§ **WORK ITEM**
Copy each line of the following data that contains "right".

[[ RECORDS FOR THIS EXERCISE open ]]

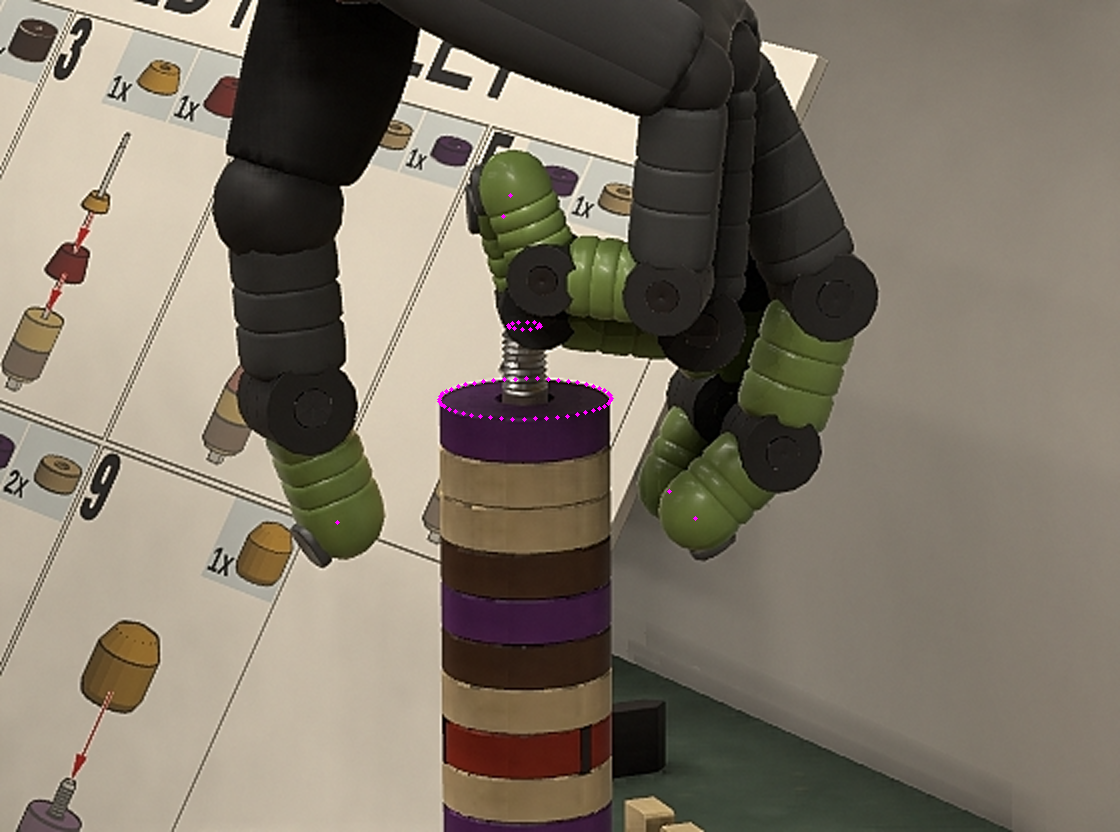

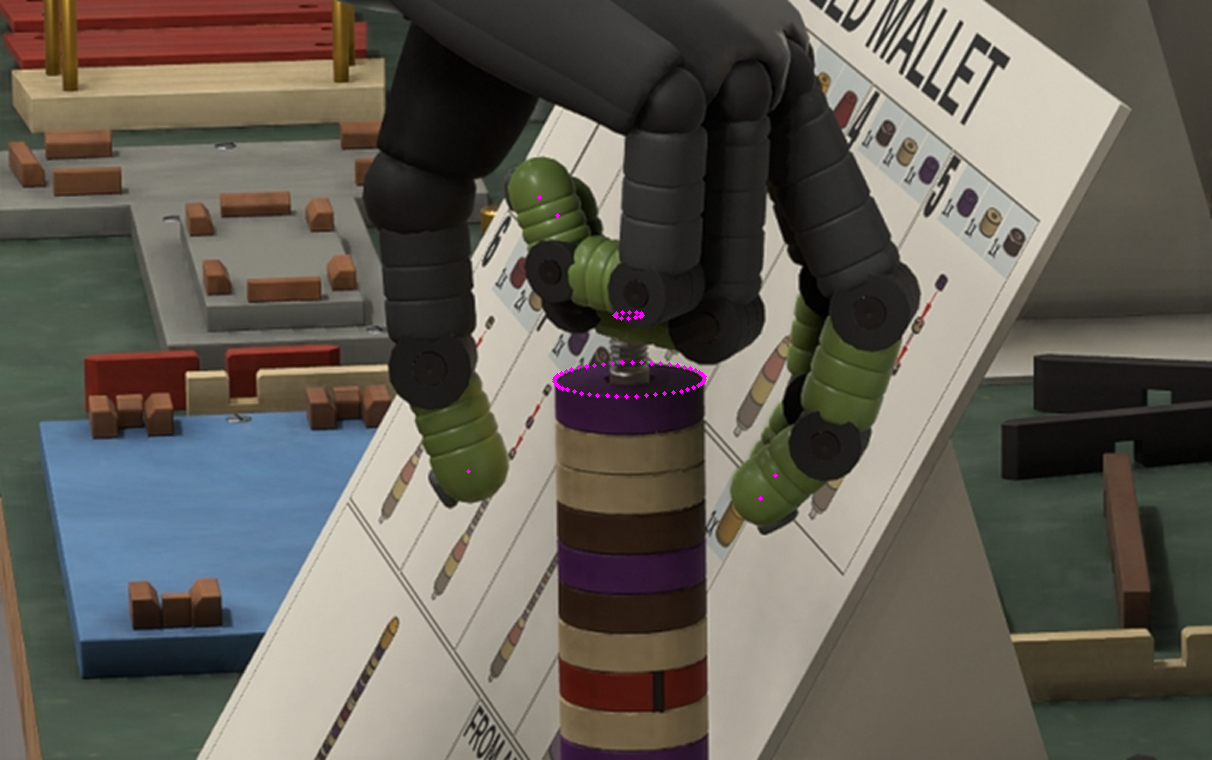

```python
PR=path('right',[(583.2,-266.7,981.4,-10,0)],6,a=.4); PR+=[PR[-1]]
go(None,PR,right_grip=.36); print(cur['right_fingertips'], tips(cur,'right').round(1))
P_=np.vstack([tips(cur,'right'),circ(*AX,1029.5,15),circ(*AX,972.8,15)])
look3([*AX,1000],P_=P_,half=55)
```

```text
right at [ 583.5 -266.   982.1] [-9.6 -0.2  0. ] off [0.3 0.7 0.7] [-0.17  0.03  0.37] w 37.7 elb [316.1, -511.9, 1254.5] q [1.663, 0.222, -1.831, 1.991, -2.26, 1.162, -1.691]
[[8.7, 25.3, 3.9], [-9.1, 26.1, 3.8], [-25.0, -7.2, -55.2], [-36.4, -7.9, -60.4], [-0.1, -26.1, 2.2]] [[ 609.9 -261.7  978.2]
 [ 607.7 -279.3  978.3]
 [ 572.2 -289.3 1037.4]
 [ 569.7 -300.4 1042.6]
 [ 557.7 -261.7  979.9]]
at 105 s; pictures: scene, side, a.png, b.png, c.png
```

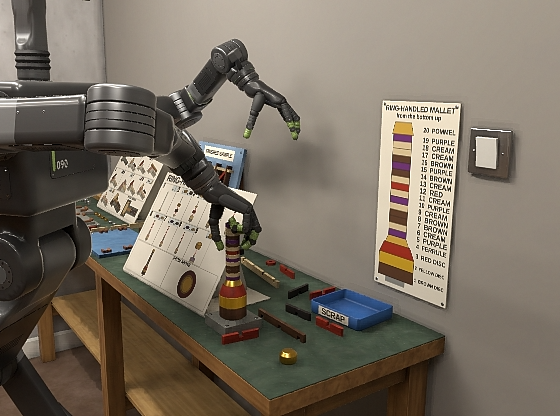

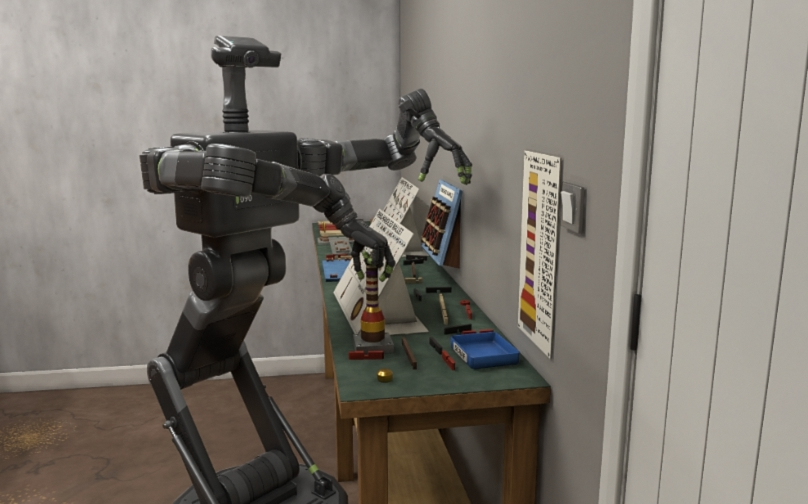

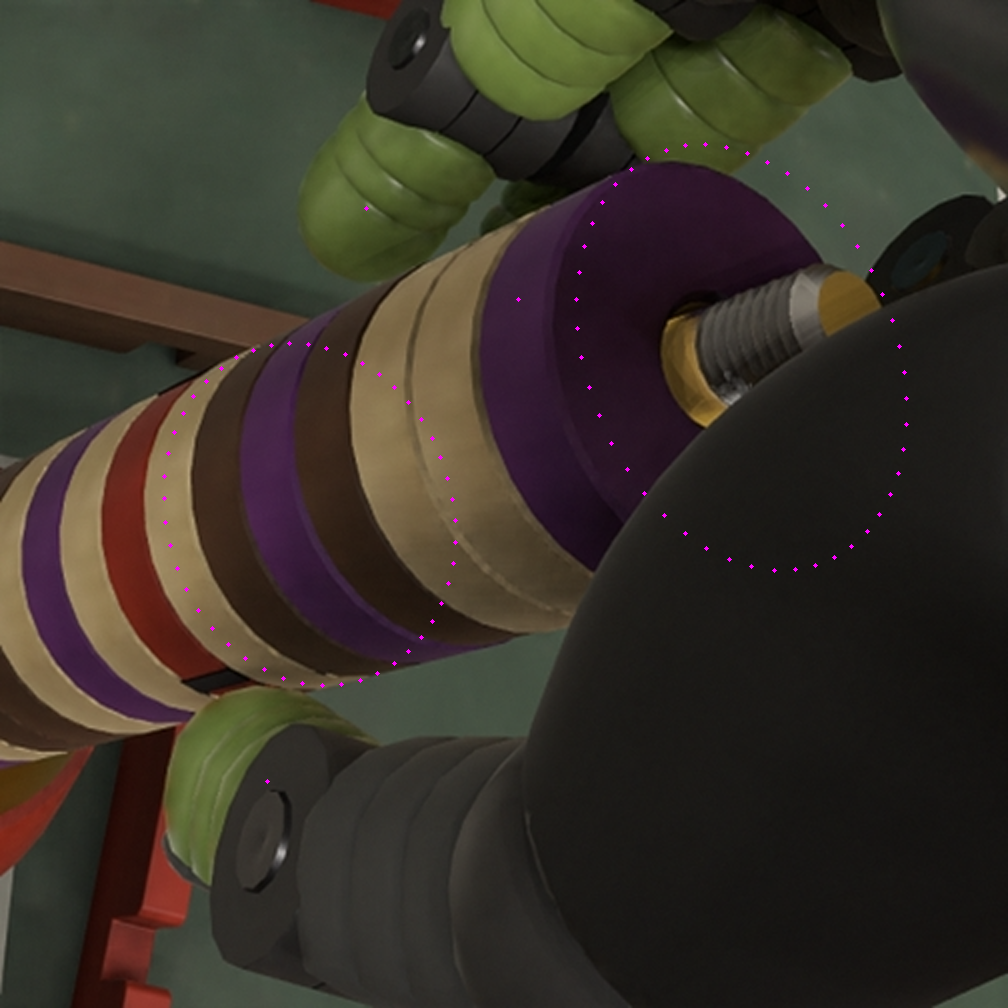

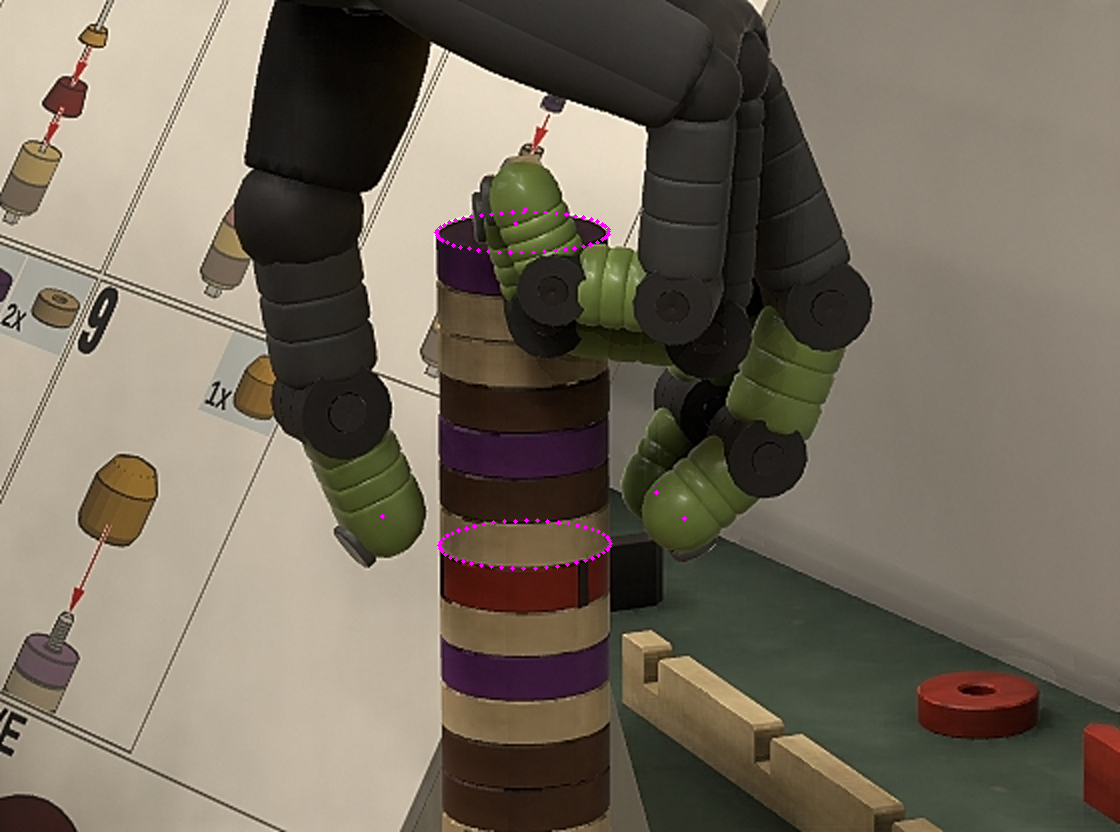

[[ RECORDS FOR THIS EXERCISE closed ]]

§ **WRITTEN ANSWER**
PR=path('right',[(583.2,-266.7,981.4,-10,0)],6,a=.4); PR+=[PR[-1]]
go(None,PR,right_grip=.36); print(cur['right_fingertips'], tips(cur,'right').round(1))
P_=np.vstack([tips(cur,'right'),circ(*AX,1029.5,15),circ(*AX,972.8,15)])
right at [ 583.5 -266.   982.1] [-9.6 -0.2  0. ] off [0.3 0.7 0.7] [-0.17  0.03  0.37] w 37.7 elb [316.1, -511.9, 1254.5] q [1.663, 0.222, -1.831, 1.991, -2.26, 1.162, -1.691]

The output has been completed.